Peter Lang has sought various ways to honour his son over the years, including volunteering at the Fraser Valley Child Development Centre and providing a bursary for one of his son’s classmates in the year Nick would have graduated with his class.
Nick was proud to be Métis. He was very connected to his Indigenous roots — just like his dad. After Nick passed, the Métis Nation of BC presented Peter with a citizenship card in Nick’s name. It was the first time a Métis citizenship card was issued posthumously in Canada.
Nick was always looking out for others, bringing school friends home. He was interested in assisting people. Peter frequently spoke to his son about how Indigenous youth without assistance and support often end up either in jail or dead at a young age.
Peter Lang has been an assistant warden for Federal Corrections for more than 20 years.
“We have to reach them when they are young. Up to 90 percent of the individuals incarcerated in the adult corrections system have experienced trauma as a child or youth, and many are now suffering from mental health issues. Because of this, I am drawn to work with causes supporting youth and a desire to inspire Indigenous youth to break cycles and look towards success.

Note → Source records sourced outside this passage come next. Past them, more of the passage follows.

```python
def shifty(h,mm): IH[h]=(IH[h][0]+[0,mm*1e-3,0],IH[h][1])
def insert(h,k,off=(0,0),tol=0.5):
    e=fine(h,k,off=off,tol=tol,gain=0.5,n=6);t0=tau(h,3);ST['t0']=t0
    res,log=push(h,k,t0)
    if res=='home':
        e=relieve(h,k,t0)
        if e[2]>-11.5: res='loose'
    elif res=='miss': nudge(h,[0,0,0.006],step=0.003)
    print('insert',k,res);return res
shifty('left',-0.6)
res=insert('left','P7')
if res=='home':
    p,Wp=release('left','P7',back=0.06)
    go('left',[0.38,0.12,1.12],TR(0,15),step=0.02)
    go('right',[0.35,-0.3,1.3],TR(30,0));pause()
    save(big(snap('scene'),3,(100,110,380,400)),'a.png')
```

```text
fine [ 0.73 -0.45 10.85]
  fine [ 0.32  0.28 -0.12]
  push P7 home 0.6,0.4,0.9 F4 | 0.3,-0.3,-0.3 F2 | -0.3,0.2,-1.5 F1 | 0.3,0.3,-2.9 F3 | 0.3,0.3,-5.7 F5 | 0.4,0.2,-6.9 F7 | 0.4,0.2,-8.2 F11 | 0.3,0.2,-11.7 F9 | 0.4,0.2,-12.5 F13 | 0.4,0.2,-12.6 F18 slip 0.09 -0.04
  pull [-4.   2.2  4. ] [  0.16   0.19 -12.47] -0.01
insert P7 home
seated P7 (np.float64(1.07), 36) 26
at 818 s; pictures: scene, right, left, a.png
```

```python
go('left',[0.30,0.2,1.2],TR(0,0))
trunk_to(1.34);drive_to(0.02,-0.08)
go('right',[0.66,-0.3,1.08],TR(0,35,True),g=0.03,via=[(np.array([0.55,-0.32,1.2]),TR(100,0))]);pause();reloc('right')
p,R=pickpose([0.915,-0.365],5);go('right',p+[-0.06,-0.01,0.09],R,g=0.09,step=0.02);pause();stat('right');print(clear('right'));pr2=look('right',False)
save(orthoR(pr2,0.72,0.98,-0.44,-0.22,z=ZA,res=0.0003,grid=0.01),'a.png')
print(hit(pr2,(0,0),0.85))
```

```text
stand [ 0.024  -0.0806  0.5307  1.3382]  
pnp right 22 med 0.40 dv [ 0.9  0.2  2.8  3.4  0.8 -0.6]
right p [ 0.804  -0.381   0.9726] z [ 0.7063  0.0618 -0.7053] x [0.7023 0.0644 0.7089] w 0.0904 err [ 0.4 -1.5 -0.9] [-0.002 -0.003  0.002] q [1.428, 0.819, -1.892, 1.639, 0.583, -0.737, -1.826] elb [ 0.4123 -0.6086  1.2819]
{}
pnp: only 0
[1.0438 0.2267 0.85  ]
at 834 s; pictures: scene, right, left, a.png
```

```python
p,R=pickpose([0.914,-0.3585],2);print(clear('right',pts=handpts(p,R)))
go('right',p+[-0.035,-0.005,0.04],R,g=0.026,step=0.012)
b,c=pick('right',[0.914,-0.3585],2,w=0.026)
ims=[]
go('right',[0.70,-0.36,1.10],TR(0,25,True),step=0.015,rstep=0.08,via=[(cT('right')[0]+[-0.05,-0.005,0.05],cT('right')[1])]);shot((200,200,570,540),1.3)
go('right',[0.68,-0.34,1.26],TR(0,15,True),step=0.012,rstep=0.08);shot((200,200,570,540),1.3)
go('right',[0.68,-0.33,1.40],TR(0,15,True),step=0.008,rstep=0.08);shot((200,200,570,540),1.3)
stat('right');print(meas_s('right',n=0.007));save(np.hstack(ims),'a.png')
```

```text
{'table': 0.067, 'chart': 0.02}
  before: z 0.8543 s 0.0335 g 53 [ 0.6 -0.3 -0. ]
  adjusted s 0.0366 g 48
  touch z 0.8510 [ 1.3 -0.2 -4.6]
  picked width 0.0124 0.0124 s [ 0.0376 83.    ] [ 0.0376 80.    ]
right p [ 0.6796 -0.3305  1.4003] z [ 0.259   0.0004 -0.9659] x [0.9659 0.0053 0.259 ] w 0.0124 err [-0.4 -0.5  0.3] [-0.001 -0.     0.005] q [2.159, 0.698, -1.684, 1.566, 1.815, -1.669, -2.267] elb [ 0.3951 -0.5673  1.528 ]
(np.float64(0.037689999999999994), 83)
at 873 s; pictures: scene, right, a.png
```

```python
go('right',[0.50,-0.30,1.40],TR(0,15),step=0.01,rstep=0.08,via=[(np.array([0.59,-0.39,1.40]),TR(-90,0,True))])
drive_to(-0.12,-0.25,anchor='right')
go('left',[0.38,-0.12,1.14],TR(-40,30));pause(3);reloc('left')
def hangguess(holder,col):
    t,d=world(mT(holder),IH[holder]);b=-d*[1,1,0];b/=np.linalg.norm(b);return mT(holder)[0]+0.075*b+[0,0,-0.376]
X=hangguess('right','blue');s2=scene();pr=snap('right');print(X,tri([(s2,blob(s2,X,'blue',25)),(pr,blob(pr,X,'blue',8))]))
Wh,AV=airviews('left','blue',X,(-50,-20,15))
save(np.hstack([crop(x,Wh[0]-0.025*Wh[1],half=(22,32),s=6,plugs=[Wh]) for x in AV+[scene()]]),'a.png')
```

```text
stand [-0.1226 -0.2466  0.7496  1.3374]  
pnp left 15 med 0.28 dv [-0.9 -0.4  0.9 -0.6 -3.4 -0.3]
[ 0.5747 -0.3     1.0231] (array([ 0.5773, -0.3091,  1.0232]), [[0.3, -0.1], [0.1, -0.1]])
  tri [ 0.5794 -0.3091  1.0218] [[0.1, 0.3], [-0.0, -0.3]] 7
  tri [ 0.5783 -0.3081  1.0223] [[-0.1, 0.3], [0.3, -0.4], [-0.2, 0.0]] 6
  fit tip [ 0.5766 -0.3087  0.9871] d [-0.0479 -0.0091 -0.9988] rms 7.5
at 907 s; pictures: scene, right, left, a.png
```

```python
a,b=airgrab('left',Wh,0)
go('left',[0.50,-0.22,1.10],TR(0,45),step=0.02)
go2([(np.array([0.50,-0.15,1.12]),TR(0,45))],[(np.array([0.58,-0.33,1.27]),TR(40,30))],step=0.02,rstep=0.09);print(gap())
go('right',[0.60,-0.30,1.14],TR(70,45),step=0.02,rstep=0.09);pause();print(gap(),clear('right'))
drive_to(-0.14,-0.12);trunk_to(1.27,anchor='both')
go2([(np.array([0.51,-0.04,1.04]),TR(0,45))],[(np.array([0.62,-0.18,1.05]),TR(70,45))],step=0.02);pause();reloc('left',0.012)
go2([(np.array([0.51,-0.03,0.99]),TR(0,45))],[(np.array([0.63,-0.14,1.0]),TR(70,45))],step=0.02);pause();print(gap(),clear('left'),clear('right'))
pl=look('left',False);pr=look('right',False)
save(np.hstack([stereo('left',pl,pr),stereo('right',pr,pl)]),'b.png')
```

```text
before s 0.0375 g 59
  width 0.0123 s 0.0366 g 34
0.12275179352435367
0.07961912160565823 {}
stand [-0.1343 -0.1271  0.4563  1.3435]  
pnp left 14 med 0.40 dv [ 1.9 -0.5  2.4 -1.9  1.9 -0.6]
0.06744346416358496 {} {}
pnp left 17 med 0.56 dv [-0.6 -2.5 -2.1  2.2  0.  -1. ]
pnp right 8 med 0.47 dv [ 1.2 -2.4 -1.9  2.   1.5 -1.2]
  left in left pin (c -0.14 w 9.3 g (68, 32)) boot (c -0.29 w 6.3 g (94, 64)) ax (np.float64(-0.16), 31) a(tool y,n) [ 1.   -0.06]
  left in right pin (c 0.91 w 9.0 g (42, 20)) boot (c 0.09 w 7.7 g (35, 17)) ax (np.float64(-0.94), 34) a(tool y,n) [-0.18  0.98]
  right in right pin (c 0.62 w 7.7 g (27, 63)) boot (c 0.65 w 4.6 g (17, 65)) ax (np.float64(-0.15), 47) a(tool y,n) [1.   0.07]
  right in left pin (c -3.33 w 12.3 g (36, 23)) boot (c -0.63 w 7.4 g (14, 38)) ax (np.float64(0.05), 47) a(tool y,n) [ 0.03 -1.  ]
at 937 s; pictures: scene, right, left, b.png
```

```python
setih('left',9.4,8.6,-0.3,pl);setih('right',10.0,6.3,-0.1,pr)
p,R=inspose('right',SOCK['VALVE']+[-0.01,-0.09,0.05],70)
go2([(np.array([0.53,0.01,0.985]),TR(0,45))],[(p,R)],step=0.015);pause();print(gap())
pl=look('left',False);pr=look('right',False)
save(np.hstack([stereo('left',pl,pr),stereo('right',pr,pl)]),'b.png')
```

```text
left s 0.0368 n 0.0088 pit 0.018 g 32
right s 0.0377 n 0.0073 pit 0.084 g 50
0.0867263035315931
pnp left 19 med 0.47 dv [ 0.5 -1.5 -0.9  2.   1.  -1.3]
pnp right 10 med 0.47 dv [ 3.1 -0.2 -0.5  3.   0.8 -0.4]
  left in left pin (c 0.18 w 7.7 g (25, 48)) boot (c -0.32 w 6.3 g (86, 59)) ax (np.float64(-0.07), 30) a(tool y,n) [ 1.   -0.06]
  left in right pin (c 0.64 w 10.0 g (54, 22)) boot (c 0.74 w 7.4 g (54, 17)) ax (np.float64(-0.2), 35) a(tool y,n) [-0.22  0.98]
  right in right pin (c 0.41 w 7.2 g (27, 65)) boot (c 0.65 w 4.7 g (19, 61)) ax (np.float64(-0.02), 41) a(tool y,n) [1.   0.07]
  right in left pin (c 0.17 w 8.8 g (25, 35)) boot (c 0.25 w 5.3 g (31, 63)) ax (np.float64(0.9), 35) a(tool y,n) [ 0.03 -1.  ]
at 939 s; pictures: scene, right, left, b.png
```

Peter feels strongly that our society needs to address childhood trauma to assist in breaking youth offender cycles.
“There is a quote from Desmond Tutu that summarizes how I feel,” he notes. “It says: ‘There comes a point where we need to stop just pulling people out of the river. We need to go upstream and find out why they’re falling in.’”
Shirley Hardman, UFV Senior Advisor on Indigenous Affairs, is grateful to the Chilliwack Métis Association.
“There is a deep thoughtfulness that Louis De Jaeger and Peter Lang have put into creating the Nick Lang Memorial Annual Bursary. Indigenous students often gravitate towards education and a career that will allow them to ‘change the system’. I recognize this as our people wanting to reconcile our own past experiences. The generosity of the Chilliwack Métis Association in choosing UFV to share this is greatly appreciated. Indigenous students often struggle to make ends meet while going to school. This bursary will help.”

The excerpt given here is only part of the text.